Florence is full of stunning museums and art galleries, which are your favourites?

Aside from the most famous museums, such as the Uffizi, which in any case are of course unavoidable, and San Marco museum of which we have already spoken, my top list is :

Museo Bardini, where you can find the collection of the great antiques dealer Stefano Bardini, and the museum is adjacent to Boboli Gardens, a dream especially in autumn and spring.

Museo del Bargello, an eclectic museum with a collection ranging from the jewels of the Medici family to the sculptures of the Neapolitan artist Gemito. A unique journey through the history of art in Florence.

– Italian Football Museum of Coverciano, a little gem for football lovers in particular, located inside the headquarters of the Italian national team just outside Florence. You can see trophies, shirts and photos from the 30s to the present day. A must for anyone wishing to understand one of the greatest Italian passions.

edoardo florio di grazia

Where can we go to listen to live music?

In all seasons there are many festivals where you can listen to good music. My favourites are: Musica dei popoli and the Florence folks festival, occasions when music from all over the world passes through Florence. Also the Heartbeat Festival Florence is a very interesting event. 

Unfortunately, many of the old live music venues no longer exist, due to municipal policies that fail to give due consideration to the world of music. The Auditorium Flog, for example, was once the temple of music for every Florentine.

But I’d recommend to anyone visiting Florence today and looking for the music scene that they check out Manifattura Tabacchi, in the winter season, and the Anfiteatro delle Cascine, in the summer season.

And what local music stores should we visit for some crate digging?

The most interesting place to find some vinyl gems is the historic Contempo Records store in Via de’ Neri, which opened in 1977.

But my favourite is a small shop in Via dell’Oriuolo run by Maurizio, called Occasioni Musicali. Maurizio isn’t that keen on the usual tourist and before he’ll let you in he needs to know whether you have a true love for music, in which case, the doors of his unique and inimitable kingdom will open.

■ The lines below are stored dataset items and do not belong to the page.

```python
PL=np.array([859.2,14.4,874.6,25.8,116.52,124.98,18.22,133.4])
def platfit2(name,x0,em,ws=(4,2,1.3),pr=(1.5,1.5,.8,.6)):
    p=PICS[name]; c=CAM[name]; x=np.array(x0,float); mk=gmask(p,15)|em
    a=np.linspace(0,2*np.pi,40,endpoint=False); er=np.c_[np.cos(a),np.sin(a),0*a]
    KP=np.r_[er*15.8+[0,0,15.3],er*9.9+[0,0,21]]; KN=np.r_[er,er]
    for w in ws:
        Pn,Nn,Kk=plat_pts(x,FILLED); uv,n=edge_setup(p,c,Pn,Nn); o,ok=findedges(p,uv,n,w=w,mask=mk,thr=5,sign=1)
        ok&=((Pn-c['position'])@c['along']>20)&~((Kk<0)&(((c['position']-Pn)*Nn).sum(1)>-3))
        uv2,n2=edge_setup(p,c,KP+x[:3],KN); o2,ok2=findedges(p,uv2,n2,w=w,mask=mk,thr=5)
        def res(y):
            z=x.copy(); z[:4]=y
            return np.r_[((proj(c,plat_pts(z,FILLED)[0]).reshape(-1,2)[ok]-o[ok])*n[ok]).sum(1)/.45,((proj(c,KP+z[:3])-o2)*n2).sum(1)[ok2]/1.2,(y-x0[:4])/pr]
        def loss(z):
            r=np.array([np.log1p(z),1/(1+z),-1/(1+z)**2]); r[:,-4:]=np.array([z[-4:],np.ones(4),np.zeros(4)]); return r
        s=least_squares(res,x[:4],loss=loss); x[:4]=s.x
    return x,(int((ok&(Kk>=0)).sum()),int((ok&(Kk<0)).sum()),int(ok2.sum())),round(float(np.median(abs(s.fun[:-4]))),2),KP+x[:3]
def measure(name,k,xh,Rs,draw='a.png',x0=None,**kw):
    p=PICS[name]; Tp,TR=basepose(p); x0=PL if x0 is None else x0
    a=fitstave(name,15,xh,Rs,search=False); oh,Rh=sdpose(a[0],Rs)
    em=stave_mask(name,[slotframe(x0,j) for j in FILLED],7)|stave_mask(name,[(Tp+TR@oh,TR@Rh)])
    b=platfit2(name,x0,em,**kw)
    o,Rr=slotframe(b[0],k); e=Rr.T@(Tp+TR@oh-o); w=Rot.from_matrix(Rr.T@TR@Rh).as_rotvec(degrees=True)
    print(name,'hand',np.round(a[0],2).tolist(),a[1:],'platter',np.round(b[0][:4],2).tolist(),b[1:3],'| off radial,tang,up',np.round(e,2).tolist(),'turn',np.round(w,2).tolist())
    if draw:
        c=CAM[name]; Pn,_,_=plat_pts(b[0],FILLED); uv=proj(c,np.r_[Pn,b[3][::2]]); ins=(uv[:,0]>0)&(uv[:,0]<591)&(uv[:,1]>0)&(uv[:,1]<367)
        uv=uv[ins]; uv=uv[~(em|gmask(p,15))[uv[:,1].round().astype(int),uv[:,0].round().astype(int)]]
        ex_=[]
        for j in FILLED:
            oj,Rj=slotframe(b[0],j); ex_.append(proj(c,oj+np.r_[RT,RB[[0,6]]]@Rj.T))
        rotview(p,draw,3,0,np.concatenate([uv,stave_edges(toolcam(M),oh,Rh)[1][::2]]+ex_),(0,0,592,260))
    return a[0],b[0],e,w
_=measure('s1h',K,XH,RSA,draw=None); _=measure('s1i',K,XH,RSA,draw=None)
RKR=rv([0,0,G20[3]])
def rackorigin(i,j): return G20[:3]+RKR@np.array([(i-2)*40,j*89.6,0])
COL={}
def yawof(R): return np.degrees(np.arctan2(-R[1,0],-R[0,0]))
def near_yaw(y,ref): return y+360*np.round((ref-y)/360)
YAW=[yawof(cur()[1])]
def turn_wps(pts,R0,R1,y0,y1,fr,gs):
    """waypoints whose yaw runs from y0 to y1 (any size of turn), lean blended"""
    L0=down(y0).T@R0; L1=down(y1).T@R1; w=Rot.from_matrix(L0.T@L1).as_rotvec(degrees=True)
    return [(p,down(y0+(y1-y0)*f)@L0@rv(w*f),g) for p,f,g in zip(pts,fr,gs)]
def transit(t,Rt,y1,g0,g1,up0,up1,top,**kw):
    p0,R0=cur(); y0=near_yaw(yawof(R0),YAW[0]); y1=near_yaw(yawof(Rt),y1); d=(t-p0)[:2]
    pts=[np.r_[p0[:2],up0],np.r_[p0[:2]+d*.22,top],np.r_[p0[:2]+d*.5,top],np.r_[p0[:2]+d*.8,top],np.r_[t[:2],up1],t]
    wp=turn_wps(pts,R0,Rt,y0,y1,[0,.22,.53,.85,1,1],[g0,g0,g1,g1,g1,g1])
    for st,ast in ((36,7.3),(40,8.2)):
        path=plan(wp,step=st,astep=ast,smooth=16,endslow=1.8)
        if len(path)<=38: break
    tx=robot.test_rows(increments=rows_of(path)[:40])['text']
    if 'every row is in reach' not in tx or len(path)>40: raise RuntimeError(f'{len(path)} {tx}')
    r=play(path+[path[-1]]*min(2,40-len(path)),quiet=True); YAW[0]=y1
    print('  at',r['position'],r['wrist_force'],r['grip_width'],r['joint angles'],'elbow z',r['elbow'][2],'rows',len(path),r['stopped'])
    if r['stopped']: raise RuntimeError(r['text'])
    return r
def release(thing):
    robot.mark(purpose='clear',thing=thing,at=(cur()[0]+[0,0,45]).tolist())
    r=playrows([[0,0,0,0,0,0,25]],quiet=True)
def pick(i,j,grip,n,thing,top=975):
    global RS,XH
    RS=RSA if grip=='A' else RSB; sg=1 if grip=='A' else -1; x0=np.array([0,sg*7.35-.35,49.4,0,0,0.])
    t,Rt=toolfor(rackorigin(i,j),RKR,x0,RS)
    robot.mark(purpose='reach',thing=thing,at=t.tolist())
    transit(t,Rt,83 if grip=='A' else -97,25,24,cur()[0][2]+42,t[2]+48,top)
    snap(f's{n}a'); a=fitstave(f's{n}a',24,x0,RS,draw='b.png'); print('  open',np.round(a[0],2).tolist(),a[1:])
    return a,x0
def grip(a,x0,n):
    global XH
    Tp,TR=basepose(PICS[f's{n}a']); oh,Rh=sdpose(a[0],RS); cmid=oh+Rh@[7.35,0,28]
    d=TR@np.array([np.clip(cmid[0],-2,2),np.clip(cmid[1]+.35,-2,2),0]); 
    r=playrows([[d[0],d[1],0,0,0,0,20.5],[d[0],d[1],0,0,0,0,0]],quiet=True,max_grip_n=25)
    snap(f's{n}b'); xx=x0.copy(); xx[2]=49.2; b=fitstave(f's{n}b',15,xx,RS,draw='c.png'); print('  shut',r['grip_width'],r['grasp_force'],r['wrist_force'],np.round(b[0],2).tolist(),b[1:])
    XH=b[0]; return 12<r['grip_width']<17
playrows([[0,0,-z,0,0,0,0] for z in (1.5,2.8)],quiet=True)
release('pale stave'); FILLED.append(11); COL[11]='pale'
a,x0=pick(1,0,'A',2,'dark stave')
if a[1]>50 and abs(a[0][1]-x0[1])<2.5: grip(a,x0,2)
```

You’ll breathe in the air of a 50s Florence that no longer exists.

That’s where I bought my most precious records, instruments, and music books that I still cherish today.

What would be a good medieval-themed walk around Florence?

A good option would be to follow the route taken by the Medici family from the Palazzo Vecchio to the Pitti Palace, stopping at all points, including the Vasari Corridor.

Or visit the Florence of Michelangelo, including his childhood homes and visiting the secret room, only recently opened to the public, inside the Medici Chapels, where the artist took refuge for two months in 1530 to escape the revenge of Pope Clement VII. The chamber, measuring around 30 square metres, is full of charcoal sketches by Michelangelo, who used the walls as a kind of notebook, to plan his future projects.

What I’d recommend more than anything, as a Florentine and history lover, would be to do a bit of research before visiting the city and devise some themed routes, avoiding the standard tourist routes like the plague.

If you could leave on a holiday tomorrow, what Volotea destination would you choose and why?

If I had to leave from Florence, for example, I would stop in Bordeaux for a few days to see some friends from Arcachon Bay, where I hide a piece of my heart and my life. Then I would take a flight and go straight to Algeria to discover the roots of Raï, Algerian folk music. I would definitely come back with some songs. You know what? I think I will organise this trip tonight!